Whether it is or isn’t bad is again irrelevant here. It’s more interesting to ask why it’s a thing at all. What do I gain from someone else’s recognition, their opinion? You seek rewards from the tattle of other men. I don’t think there’s anything there; it doesn’t change who I am. What someone else thinks about me doesn’t make me any better, nor does it make me worse.

What seeking their recognition can do, though, is distort my own incentives. You know not how to act rightly except for the breezes of popular opinion and for the sake of empty rumours. I find myself doing not what I want, but something else entirely. Something I don’t really want, but something I want others to think I have done. To know if that’s the case I just need to ask – would I still do something even if I couldn’t tell anyone I’d done it?

‘Is there then no good which belongs to you and is implanted within you, that you seek your good things elsewhere, in things without you and separate from you? Have things taken such a turn that the animal, whose reason gives it a claim to divinity, cannot seem beautiful to itself except by the possession of lifeless trappings?
How plainly and how widely do you err by thinking that anything can be adorned by ornaments that belong to others! Surely that cannot be. For if anything becomes brilliant by additions thereto, the praise for the brilliance belongs to the additions. But the subject remains in its own vileness, though hidden and covered by these externals.’

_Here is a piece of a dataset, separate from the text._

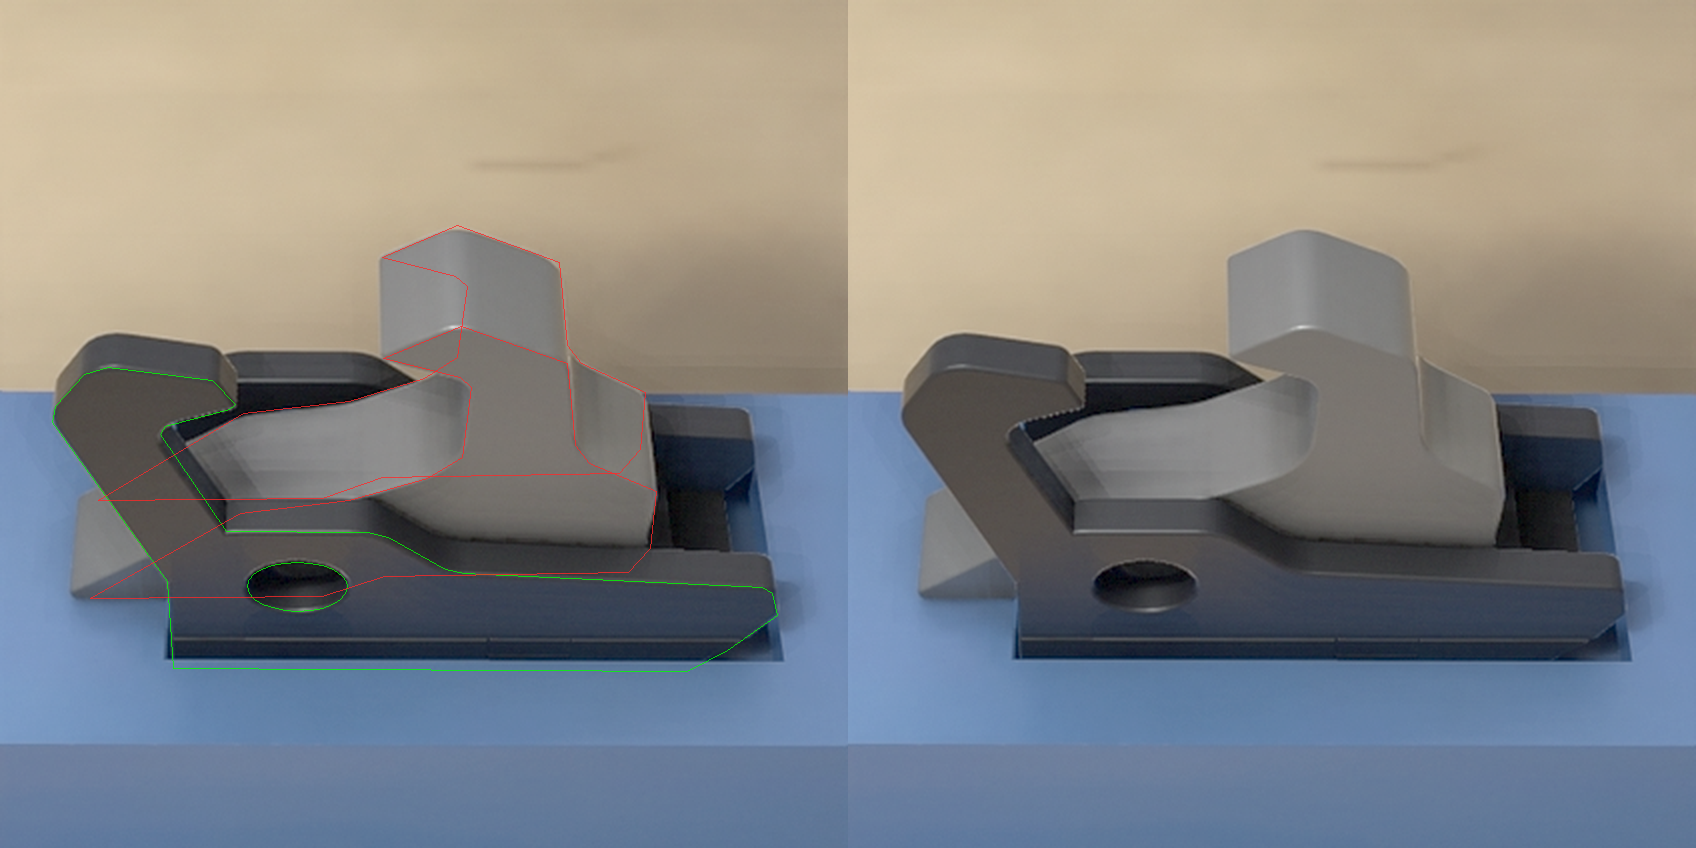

The Consolation of Philosophy, Boethius

I was interested to see my take on these ideas was already pretty much put forth a millennium and a half back by someone in the direst of circumstances. That person, Boethius, died 1,500 years ago, brought down from the heights of power of Rome by those who apparently opposed him because of his virtue. Languishing in prison, without a trial, depressed and awaiting to be eventually tortured and executed, he wrote to himself a consolation, not an emotional balm meant to soothe, but a calmly reasoned analysis.